Capacità di apprendere: Alla fine del corso lo studente sarà in grado di leggere e comprendere autonomamente articoli sceintifici e testi specialistici che utilizzano strutture dati avanzate per l'analisi di dati testuali.
Programma
Nel recente avanzamento notevole della ricerca in biologia computazionale, l'uso delle strutture dati per sequenze genomiche e altre sequenze biologiche, e' stato fondamentale. Inoltre i metodi si applicano anche a tutti gli altri tipi di dati testuali.
La recente esplosione della quantità di dati a nostra disposizione ("big data") presenta una delle sfide più importanti in informatica oggi. Tanti di questi dati sono di carattere testuale (o facilmente si possono presentare in forma testuale): sequenze genomiche o di altri tipi provenienti dalla biologia computazionale; pagine web / web crawl data; grandi quantità di posta elettronica; libri scannerizzati; dati musicali; ecc.

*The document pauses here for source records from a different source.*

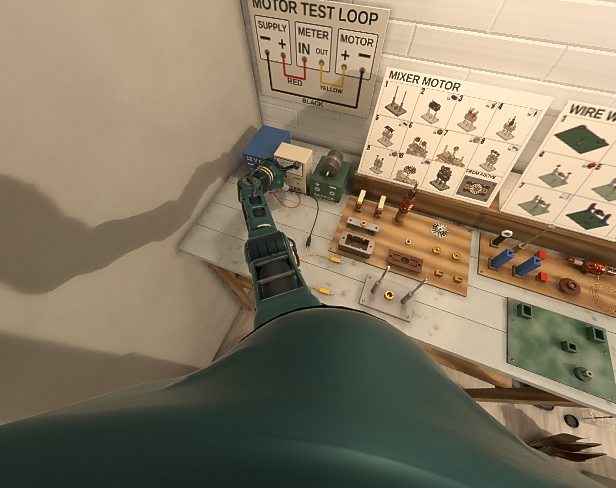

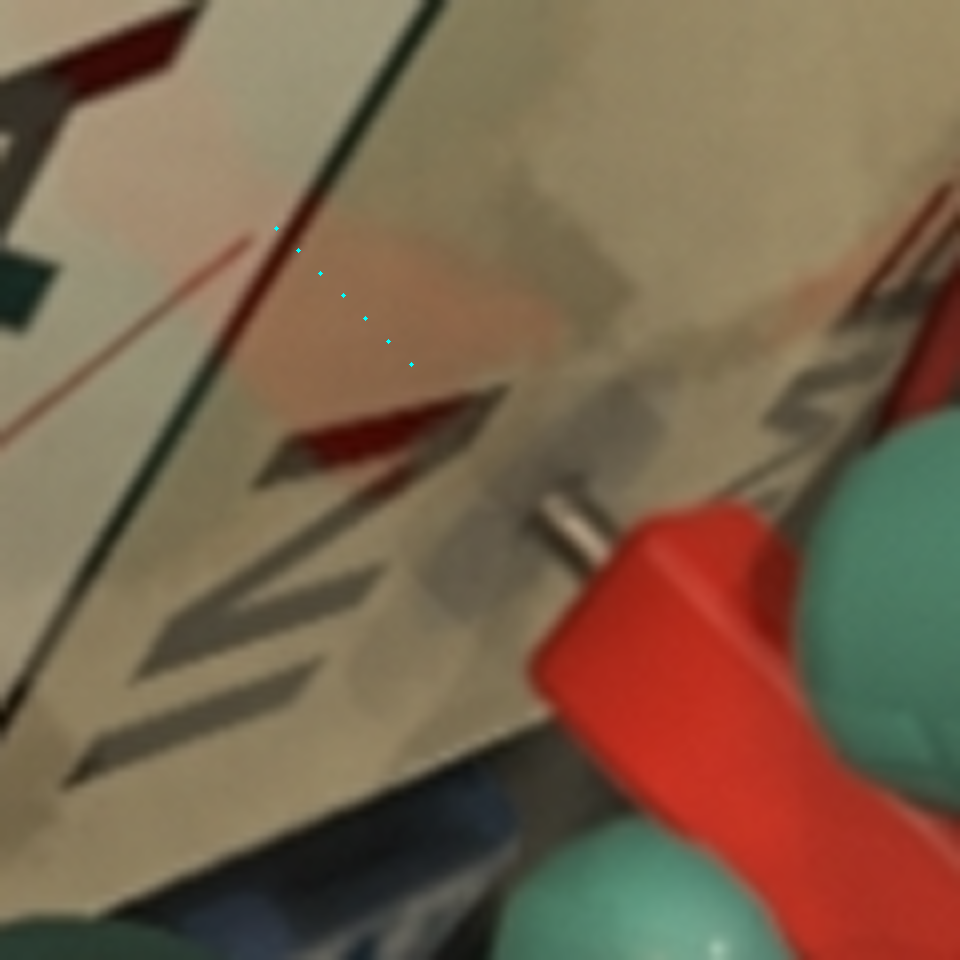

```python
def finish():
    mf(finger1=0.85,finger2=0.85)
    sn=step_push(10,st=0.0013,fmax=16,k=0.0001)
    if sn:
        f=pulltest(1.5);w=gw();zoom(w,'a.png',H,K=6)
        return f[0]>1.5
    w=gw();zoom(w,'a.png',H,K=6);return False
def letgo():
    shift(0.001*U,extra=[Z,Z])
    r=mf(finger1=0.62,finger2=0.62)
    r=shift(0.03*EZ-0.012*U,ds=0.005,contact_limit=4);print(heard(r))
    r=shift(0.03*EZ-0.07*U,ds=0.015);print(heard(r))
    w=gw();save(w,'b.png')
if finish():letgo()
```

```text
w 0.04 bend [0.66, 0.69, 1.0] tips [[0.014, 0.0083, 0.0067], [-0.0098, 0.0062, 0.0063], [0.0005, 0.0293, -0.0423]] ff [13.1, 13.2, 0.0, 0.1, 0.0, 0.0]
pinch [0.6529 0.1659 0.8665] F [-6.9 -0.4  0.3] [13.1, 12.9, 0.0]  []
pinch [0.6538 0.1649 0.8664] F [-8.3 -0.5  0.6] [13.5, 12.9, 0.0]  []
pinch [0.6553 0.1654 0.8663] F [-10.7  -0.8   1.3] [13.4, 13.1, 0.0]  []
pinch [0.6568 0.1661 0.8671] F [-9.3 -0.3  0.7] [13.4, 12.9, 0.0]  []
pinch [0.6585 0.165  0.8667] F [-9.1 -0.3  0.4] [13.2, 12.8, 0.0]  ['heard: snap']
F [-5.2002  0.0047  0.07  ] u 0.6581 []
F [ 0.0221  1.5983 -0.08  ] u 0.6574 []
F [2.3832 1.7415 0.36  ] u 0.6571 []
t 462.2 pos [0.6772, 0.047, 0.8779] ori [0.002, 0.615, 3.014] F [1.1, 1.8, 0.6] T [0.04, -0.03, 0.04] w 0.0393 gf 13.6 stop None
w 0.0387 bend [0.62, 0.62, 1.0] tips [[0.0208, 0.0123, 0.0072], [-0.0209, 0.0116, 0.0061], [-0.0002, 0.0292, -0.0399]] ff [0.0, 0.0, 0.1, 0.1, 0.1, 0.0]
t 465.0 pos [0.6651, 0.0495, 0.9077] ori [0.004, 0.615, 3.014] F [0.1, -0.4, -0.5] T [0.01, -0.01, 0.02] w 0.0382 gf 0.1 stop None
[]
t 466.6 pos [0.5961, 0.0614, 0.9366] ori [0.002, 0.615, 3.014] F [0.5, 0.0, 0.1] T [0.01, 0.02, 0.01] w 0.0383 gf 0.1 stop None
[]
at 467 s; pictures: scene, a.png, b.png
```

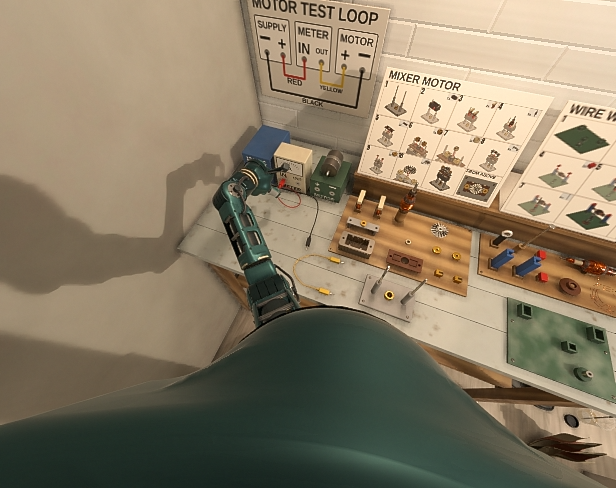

Per poter memorizzare ed elaborare questi dati, ma sopratutto per poter estrarne informazioni utili, abbiamo bisogno di strutture dati e algoritmi dedicati, cioè sviluppati specificamente per applicazioni su dati testuali di grandi dimensioni, cosidetti "indici testuali" (text indices).
Programma del corso:
1) introduzione alle stringhe (sequenze), le loro proprietà e delle questioni fondamentali al riguardo: dimensione dell'alfabeto, confronto dei caratteri, ordinamento delle stringhe
2) algoritmi classici di pattern matching non basati su indici: Knuth-Morris-Pratt, Boyer-Moore, Rabin-Karp, Aho-Corasick
3) Strutture dati per stringhe I:
- tries
- suffix trees
4) Strutture dati per stringhe II:
- suffix arrays, enhanced suffix arrays
- Burrows-Wheeler Transform (BWT)
Per ognuna delle strutture dati, studieremo le loro caratteristiche, algoritmi di costruzione efficienti ed applicazioni ai problemi specifici.
Non sono necessarie conoscenze di biologia per seguire il corso.
Autore | Titolo | Casa editrice | Anno | ISBN | Note |
---|---|---|---|---|---|
Dan Gusfield | Algorithms on Strings, Trees, and Sequences | Cambridge University Press | 1997 | 0 521 58519 8 | |
Enno Ohlebusch | Bioinformatics Algorithms | 2013 | 978-3-00-041316-2 | ||
Maxime Crochemore and Wojciech Rytter | Jewels of Stringology | World Scientific | 2003 | 981-02-4782-6 |
Modalità d'esame
Esame finale: scritto e orale. Nello scritto saranno richieste sia proprieta' degli algoritmi e strutture dati studiati (per es. tempo e spazio richiesti), sia di applicarli su esempi concreti. Nell'orale saranno approfondite le domande dello scritto, tale che lo studente possa dimostrare le sue conoscenze.
L'esame accertera' che lo studente
- abbia acquisito conoscenze dei problemi principali riguardante la gestione delle sequenze e stringhe (alfabeto, confronto di stringhe, dimensioni di sequenze genomiche e altre)
- sappia applicare, spiegare, e analizzare gli algoritmi studiati per pattern matching non index-based
- sappia applicare, spiegare e analizzare le strutture dati studiate, lo spazio che richiedono e algoritmi di costruzione (inverted index, trie, suffix tree, suffix array, BWT)
- sappia applicare, spiegare e analizzare varie applicazioni di queste strutture dati: come usarle per risolvere problemi su stringhe, quali pattern matching, matching statistics, palindromes, LZ-compression ecc.
Non è previsto un esame specifico per studenti non-frequentanti.